И в странную дружбу с высоким,
Как юный орёл темноглазым,
Я словно в цветник предосенний
Походкою лёгкой вошла…
Это стихи о любви. О молодой любви. А стихи, написанные через полвека после них, наполнены другими, «заношенными» словами: «таинственный сумрак», «мёртвые взоры», «бесовская чёрная жажда», «таинственные знаки», «бессмертный брег», «клокочущая тьма», «мёртвые взоры», «заколдованная тень», «сожжённая тетрадь», «бездонная разлука», «таинственный склеп», «таинственный зной», «неутолённый стон» (штампы и лексика словно бы из бульварной прозы Серебряного века или из произведений эпигонов символизма).

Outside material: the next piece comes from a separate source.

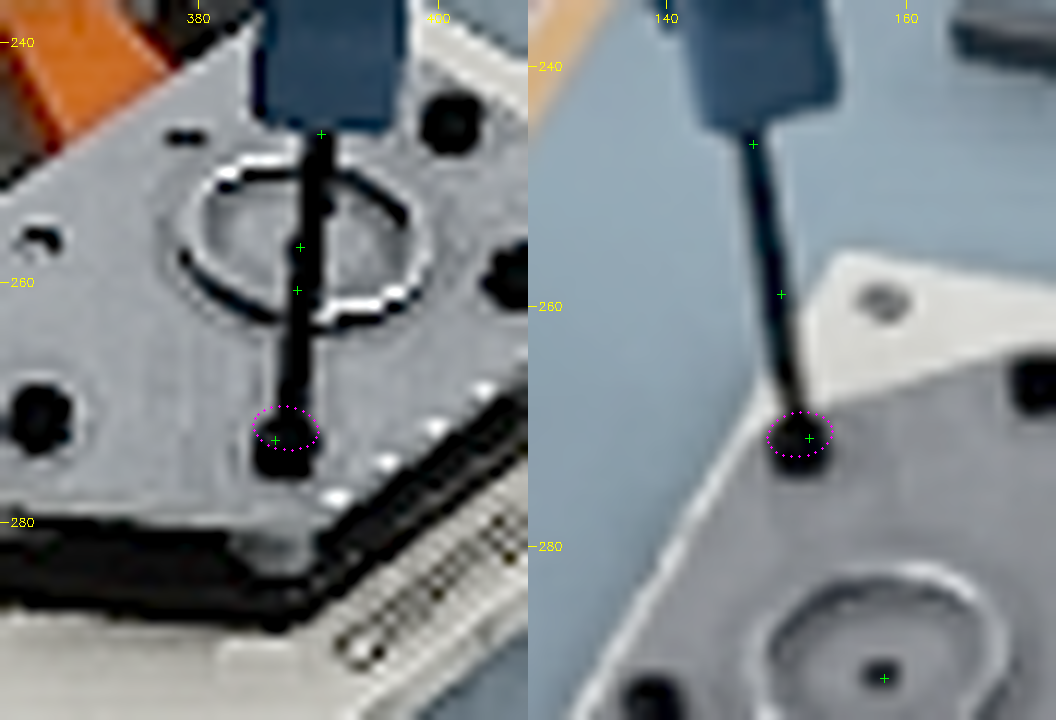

От меня, как от той графини,
Шёл по лестнице винтовой,
Чтоб увидеть рассветный синий
Страшный час над страшной Невой.
Почему страшный? Да потому что судьба передёрнула карты:
«Германн вздрогнул: в самом деле, вместо туза у него стояла пиковая дама. Он не верил своим глазам, не понимая, как мог он обдёрнуться.

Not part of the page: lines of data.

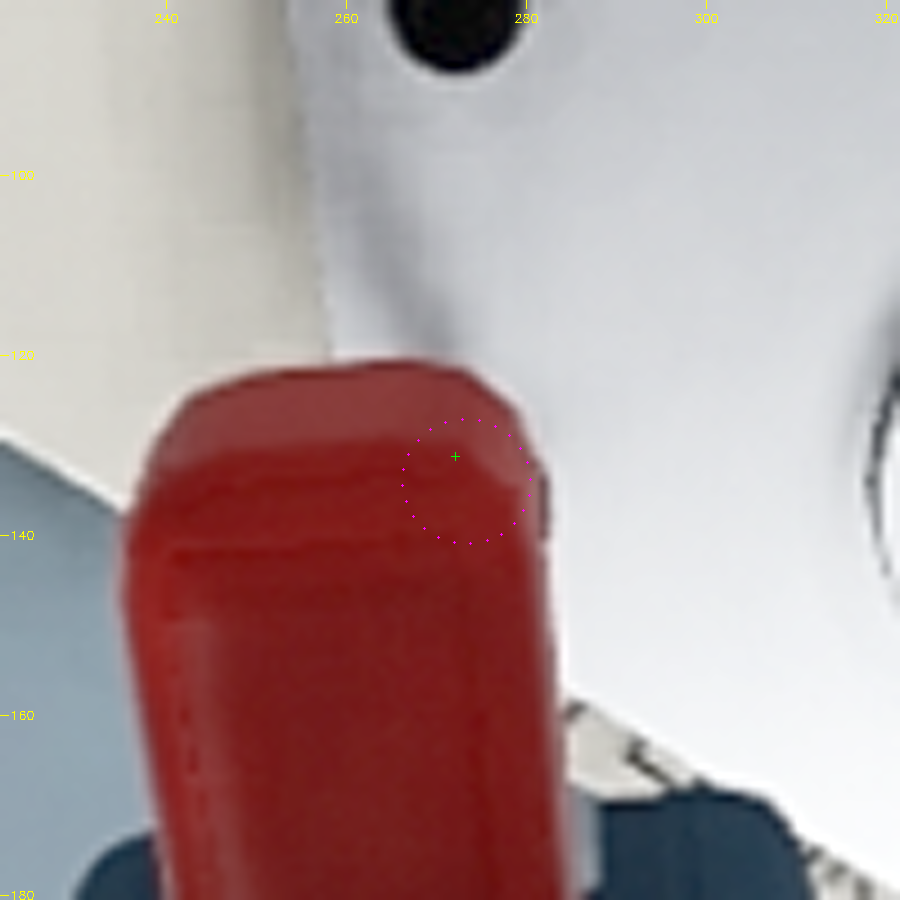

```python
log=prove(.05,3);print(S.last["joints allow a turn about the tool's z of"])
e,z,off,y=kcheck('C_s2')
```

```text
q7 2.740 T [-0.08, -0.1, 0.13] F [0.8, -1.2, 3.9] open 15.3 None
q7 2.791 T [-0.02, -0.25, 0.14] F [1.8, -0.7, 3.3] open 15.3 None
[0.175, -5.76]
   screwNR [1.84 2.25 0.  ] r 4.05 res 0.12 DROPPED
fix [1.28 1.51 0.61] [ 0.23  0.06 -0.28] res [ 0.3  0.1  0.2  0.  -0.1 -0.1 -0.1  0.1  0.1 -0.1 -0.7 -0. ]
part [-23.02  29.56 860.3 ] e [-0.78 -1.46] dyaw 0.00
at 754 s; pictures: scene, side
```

В эту минуту ему показалось, что Пиковая дама прищурилась и усмехнулась. Необыкновенное сходство поразило его…
— Старуха! — закричал он в ужасе».
А. А. попыталась протянуть трагическую нить своей судьбы аж до 60-х «оттепельных» годов. Сладострастный и жестокий Серебряный век спустя целую жизнь неожиданно догнал свою Клеопатру, свою жертву, обрамлённую «седым венцом», который «достался ей недаром» чуть ли не из рук Владыки тьмы, догнал и околдовал последним соблазном, последним в жизни романом и попытался вернуть её в карнавальное время, чтобы она сыграла прежнюю молодую роль, с которой так блистательно, играючи когда-то справлялась и за которую так дорого платила душой хозяину карнавала. Но, увы, ничего путного из этого фаустовского проекта не получилось. Её верные слуги — слова о любви, живущие своей жизнью, не узнали в облике старой Дамы свою повелительницу и не послушались её… Существует одна версия о предмете страсти «старой дамы», изложенная в книге бывшего ленинградского критика, ныне живущего в США, Владимира Исааковича Соловьёва о том, как однажды он рассказал «И. Б.» (Бродскому) про свою встречу с Борисом Слуцким, «как тот (Б. Слуцкий. — Ст. К.) раскрыл лежащий у меня на письменном столе нью-йоркский сборник И. Б. «Остановка в пустыне» и тут напал на нелестный о себе отзыв в предисловии Наймана. Ося огорчился, обозвал Наймана «подонком» и сообщил, что тот был последним любовником Ахматовой». (Владимир Соловьёв, «Три еврея». М., Захаров, 2002 г., стр. 304.)
Впрочем, это может быть не больше, чем сплетни, которых немало в ныне справедливо забытом сочинении В. Соловьёва, посвящённом его мелким разборкам с Александром Кушнером.
Но если И. Бродский (любимец Ахматовой) ничего не придумал, то это лишний раз свидетельствует о том, с какой пошлой бесцеремонностью относились питерские поэты («ахматовские сироты») к её памяти.
Красноречивей всего об этой бесцеремонности рассказывает сцена из воспоминаний Наймана о том,как они бесчинствовали на могиле Ахматовой: «Однажды зимой мы с Бродским поехали на могилу Ахматовой, ещё достаточно свежую. Мы увидели над ней новый крест, махину,огромный,металлический<…>Рядом валялся деревянный крест,простой,соразмерный, стоявший на могиле со дня похорон. Потом выяснилось,что новый сделан по заказу Льва Николаевича Гумилёвав в псковских мастерских народного промысла,но в ту минуту для нас, помнящих её живую неизмеримо острее, чем мёртвую, и всё ещё принадлежащую нам,а не смерти,родству и чьим бы то ни было эстетически-религиозным принципам (выделено мной.— Ст.К.), это было оскорбительно и невозможно,как ослепляющая зрение пощёчина. И мы принялись выдирать новый, чтобы поставить старый. Земля была промёрзшая,крест вкопан глубоко, ничего у нас не получилось. С кладбища мы отправились на дачу к Жирмунскому. Рассказали. Он встал с кресла, широко перекрестился и сказал торжественно:»Какое счастье! Два еврея вырывают православный крест из могилы— вы понимаете, что это значит?»